Fico muito preocupada ao constatar que há uma massa monumental de pessoas que mesmo longe de áreas de formação, mas sim inseridas no mundo social, também acabam por preferir parcelas segmentadas de tudo. Um planar sobre tudo e uma real impossibilidade de seguir profundamente algo.

O ambiente web e todas as suas potencialidades deveriam fazer as pessoas conseguir ir mais longe, mais fundo e com muito menos fronteiras e limites. No entanto, o que vejo se configurando nesse ciberespaço é exatamente o contrário disso tudo. Talvez tenha sido essa a minha motivação de proposição: afinal porque está sendo cada vez mais difícil encontrarmos conteúdos relevantes? O que falta?
Porque será que cada vez mais as pessoas deixam de se importar e até preferem que os conteúdos sejam cada vez mais sintéticos, em nome de uma pressuposta objetividade?
É a irrelevância o maior objeto de consumo?

Mas Conhecimento não é consumo!
E aí temos um nó górdio. Nossa atual civilização se importa muito pouco com o Conhecimento. A informação massificada e generalizada à toque de uma ‘Goolgada’ leva as pessoas tanto a consumir como a produzir platitudes. A preguiça intelectual é generalizada e mantém conteúdos massificados, rasos e rápidos. As lives nos dias de hoje, tem sido um bom exemplo de platitude com pressa à mistura. A ânsia de achar que “inova” com uma resposta rápida para consumo imediato leva ao engodo de uma proliferação sem sentido e medíocre de lives para tudo e qualquer coisa. Cansam pela proposta rudimentar de repetir o mais do mesmo.

E ainda há a preguiça da produção de conteúdo de valor e original. A sociedade do copia e cola tem muitos problemas no que concerne a produção de ideias inéditas ou que ofereçam abordagens diversas das que estão em voga. Aí é muito comum nos deparamos com o pior que a produção de conteúdos pode conter: o plágio.

A questão de autoria na produção e valor do conteúdo

Atualmente a noção de autoria e produtor de conteúdo parecem confusas e se notarmos até a Lei de Direitos Autorais votada no Brasil em 1998 apresenta sérias confusões em relação a isso. Já que o produtor, em especial na web, faz isso com espírito de compartilhamento, doação em beneficio de uma “coisa pública”. Em geral, não está preocupado com a autoria porque acredita que essa é apenas uma variável entre muitas possibilidades.

Ou seja, de um lado há a ideia da generosidade de doação por parte de uns e a má fé irresponsável por parte de outros, onde deixa de creditar uma ideia, um pensamento e assim por diante.

Fica claro portanto, que há muitas interfaces a ser tomada em consideração na produção de conteúdo.

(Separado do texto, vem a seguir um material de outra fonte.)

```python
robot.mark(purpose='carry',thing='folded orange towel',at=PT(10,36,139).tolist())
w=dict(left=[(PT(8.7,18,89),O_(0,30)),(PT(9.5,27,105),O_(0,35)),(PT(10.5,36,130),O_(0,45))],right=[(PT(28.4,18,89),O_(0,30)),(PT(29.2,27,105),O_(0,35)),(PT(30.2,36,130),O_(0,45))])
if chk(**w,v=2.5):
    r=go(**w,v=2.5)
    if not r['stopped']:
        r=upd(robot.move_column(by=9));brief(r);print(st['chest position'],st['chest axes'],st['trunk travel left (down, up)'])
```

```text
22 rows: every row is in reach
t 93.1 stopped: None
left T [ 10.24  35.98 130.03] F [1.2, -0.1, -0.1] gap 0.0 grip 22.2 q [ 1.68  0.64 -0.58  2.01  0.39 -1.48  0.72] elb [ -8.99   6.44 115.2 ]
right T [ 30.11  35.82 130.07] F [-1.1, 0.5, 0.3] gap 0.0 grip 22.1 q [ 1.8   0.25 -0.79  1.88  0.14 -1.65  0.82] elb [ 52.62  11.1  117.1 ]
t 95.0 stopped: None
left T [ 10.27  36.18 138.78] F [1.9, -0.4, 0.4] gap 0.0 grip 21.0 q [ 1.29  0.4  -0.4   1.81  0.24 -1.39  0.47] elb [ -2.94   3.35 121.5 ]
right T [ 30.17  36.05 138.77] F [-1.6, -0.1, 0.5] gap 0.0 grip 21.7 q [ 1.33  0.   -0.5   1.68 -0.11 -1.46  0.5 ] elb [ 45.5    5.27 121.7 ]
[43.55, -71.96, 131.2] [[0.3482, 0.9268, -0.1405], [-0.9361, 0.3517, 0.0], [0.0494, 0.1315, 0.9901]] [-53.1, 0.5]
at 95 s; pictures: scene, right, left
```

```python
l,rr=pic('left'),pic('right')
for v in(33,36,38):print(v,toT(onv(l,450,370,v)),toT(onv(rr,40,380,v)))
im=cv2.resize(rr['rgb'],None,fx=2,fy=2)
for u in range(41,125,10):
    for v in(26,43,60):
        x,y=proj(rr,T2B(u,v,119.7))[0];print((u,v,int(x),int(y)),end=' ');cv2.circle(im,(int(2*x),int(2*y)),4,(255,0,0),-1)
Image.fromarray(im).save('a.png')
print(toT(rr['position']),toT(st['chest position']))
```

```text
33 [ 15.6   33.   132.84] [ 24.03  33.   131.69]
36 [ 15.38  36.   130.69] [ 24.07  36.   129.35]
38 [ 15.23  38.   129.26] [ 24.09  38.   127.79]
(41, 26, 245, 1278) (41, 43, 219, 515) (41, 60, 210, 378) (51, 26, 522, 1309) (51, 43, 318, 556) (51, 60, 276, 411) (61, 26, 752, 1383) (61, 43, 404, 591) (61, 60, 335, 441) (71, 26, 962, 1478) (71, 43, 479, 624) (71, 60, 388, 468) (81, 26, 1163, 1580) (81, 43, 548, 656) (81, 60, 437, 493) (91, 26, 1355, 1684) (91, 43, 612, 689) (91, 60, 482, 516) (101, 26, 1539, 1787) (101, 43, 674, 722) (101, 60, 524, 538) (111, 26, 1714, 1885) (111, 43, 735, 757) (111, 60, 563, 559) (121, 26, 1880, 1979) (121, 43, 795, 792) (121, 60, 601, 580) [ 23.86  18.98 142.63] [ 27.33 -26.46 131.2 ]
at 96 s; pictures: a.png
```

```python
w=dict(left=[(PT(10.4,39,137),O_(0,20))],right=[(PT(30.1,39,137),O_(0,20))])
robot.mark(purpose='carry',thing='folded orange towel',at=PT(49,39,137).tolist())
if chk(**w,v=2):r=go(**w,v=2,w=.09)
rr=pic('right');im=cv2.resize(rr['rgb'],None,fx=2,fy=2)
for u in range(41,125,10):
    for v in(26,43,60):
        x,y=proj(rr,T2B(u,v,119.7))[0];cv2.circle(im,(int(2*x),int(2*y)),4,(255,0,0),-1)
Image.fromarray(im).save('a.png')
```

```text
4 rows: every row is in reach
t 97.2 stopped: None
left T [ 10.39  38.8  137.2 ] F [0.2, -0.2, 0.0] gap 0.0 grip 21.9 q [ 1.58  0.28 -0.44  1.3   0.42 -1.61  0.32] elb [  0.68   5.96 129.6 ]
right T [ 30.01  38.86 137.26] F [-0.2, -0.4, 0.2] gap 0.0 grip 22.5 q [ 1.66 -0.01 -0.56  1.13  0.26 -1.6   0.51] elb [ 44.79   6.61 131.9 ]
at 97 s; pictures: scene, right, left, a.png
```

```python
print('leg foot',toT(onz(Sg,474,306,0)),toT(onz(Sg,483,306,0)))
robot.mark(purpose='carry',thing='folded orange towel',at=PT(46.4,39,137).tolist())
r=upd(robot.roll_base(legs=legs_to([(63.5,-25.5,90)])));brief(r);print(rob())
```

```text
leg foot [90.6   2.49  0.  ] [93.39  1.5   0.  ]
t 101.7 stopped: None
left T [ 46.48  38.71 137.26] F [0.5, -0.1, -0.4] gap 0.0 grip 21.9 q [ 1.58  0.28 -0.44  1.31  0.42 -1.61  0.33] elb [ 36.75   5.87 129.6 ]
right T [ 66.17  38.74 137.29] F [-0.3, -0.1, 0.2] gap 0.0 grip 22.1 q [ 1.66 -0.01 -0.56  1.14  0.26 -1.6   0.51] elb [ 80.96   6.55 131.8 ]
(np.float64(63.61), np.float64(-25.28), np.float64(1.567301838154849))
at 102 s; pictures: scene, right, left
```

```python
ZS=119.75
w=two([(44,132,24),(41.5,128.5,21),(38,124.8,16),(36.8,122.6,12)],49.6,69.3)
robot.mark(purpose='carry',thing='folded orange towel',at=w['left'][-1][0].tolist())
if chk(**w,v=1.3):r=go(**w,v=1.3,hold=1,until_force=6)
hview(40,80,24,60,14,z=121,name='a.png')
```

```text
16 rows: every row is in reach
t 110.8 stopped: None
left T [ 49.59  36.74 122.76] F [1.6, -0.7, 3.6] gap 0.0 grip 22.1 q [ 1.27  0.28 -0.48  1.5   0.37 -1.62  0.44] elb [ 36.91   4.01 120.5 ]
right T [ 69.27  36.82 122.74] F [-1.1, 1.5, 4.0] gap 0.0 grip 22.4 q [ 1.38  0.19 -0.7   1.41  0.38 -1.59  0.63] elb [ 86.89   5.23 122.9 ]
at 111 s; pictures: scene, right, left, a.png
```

Mas produzir conteúdo não é tudo! Sou adepta de que é preciso produzir com qualidade.
Não consigo pensar na produção de conteúdo como sendo algo sem interesse, verticalidade e profundidade, ainda que para um post que integrará um portal ou um site ou mesmo uma live.

É óbvio que é necessário criar formas de registro simples, eficientes, acessíveis e -insisto neste ponto – altamente compartilháveis, seria uma solução. Mas por outro lado, e também muito importante, seria necessário mudar a atitude dos mortais em relação ao acesso a estes registros, estas informações, e desses conhecimentos gerados.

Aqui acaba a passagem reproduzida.